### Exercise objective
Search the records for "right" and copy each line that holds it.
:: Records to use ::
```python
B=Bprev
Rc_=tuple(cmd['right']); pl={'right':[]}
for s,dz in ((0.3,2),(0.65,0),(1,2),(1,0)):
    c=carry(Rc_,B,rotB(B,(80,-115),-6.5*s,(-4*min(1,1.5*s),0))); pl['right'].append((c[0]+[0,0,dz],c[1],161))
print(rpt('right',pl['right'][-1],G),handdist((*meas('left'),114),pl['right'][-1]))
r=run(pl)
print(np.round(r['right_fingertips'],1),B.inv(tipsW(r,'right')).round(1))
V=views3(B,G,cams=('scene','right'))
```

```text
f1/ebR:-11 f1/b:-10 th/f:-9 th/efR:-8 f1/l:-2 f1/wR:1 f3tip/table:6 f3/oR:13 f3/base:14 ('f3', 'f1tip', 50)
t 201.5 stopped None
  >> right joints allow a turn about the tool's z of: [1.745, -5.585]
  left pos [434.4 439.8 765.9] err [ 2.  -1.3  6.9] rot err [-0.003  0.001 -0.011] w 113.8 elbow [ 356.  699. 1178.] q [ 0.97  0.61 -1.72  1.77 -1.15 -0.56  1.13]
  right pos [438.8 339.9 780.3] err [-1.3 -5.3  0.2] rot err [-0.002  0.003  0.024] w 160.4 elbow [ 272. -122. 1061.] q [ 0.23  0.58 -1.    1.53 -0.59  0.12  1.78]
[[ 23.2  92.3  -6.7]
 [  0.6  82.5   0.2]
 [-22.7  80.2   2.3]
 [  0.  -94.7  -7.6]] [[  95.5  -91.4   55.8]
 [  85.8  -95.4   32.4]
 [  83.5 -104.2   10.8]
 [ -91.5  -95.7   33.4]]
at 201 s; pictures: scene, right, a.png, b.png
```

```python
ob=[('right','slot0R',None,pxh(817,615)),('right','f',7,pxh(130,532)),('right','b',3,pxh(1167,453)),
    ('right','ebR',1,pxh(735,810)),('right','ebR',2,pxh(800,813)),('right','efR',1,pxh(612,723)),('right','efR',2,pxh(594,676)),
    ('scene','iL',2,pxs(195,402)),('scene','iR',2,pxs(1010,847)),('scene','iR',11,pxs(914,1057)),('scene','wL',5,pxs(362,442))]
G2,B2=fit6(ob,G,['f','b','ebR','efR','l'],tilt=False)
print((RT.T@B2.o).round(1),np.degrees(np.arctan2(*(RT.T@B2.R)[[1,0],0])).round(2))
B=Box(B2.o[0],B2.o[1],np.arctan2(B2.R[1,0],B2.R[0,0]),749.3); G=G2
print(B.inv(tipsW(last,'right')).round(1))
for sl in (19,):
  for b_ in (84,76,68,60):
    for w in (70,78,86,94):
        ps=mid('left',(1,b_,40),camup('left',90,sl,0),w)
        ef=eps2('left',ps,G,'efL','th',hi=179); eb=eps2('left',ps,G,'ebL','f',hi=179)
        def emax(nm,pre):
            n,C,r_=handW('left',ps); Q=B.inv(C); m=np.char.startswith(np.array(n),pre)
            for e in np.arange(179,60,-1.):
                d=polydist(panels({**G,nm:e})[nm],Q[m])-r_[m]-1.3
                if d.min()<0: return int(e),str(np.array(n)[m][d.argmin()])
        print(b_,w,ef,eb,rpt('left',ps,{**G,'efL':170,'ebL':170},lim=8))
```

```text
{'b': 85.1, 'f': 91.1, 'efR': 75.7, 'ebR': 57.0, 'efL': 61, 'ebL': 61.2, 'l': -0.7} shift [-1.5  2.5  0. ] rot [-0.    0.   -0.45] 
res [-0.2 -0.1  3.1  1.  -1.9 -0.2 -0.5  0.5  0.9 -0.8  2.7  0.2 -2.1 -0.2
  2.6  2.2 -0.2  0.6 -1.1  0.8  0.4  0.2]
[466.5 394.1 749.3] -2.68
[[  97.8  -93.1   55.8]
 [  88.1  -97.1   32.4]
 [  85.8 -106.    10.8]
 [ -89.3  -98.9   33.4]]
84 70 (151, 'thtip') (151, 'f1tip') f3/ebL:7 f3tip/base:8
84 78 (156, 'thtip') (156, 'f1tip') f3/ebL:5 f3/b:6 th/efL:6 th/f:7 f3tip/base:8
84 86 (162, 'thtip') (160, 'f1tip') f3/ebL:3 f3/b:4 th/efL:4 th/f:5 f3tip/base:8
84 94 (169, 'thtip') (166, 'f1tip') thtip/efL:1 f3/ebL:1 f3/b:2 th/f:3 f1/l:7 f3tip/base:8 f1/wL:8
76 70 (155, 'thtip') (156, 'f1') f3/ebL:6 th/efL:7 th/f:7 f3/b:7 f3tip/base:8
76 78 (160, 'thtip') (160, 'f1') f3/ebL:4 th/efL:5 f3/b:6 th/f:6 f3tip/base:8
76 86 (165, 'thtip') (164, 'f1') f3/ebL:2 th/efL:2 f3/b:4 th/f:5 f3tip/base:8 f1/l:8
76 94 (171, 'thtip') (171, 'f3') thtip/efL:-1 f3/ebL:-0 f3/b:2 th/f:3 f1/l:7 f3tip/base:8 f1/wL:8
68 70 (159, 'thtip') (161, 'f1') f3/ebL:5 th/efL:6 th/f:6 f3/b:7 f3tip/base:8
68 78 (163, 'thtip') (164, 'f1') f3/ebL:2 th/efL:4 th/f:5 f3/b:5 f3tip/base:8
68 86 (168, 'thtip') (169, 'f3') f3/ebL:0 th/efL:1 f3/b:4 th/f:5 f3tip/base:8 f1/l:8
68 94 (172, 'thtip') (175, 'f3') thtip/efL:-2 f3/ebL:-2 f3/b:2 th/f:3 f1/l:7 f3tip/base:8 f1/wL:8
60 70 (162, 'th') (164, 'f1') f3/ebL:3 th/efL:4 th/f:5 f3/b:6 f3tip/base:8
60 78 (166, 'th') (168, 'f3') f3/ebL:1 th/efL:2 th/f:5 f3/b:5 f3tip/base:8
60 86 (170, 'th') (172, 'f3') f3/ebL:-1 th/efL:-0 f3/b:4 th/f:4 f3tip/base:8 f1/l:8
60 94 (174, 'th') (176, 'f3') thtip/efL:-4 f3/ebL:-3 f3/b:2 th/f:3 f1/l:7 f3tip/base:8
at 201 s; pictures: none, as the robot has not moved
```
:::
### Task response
Rc_=tuple(cmd['right']); pl={'right':[]}
    c=carry(Rc_,B,rotB(B,(80,-115),-6.5*s,(-4*min(1,1.5*s),0))); pl['right'].append((c[0]+[0,0,dz],c[1],161))
print(rpt('right',pl['right'][-1],G),handdist((*meas('left'),114),pl['right'][-1]))
print(np.round(r['right_fingertips'],1),B.inv(tipsW(r,'right')).round(1))
V=views3(B,G,cams=('scene','right'))
  >> right joints allow a turn about the tool's z of: [1.745, -5.585]
  right pos [438.8 339.9 780.3] err [-1.3 -5.3  0.2] rot err [-0.002  0.003  0.024] w 160.4 elbow [ 272. -122. 1061.] q [ 0.23  0.58 -1.    1.53 -0.59  0.12  1.78]
at 201 s; pictures: scene, right, a.png, b.png
ob=[('right','slot0R',None,pxh(817,615)),('right','f',7,pxh(130,532)),('right','b',3,pxh(1167,453)),
    ('right','ebR',1,pxh(735,810)),('right','ebR',2,pxh(800,813)),('right','efR',1,pxh(612,723)),('right','efR',2,pxh(594,676)),
print(B.inv(tipsW(last,'right')).round(1))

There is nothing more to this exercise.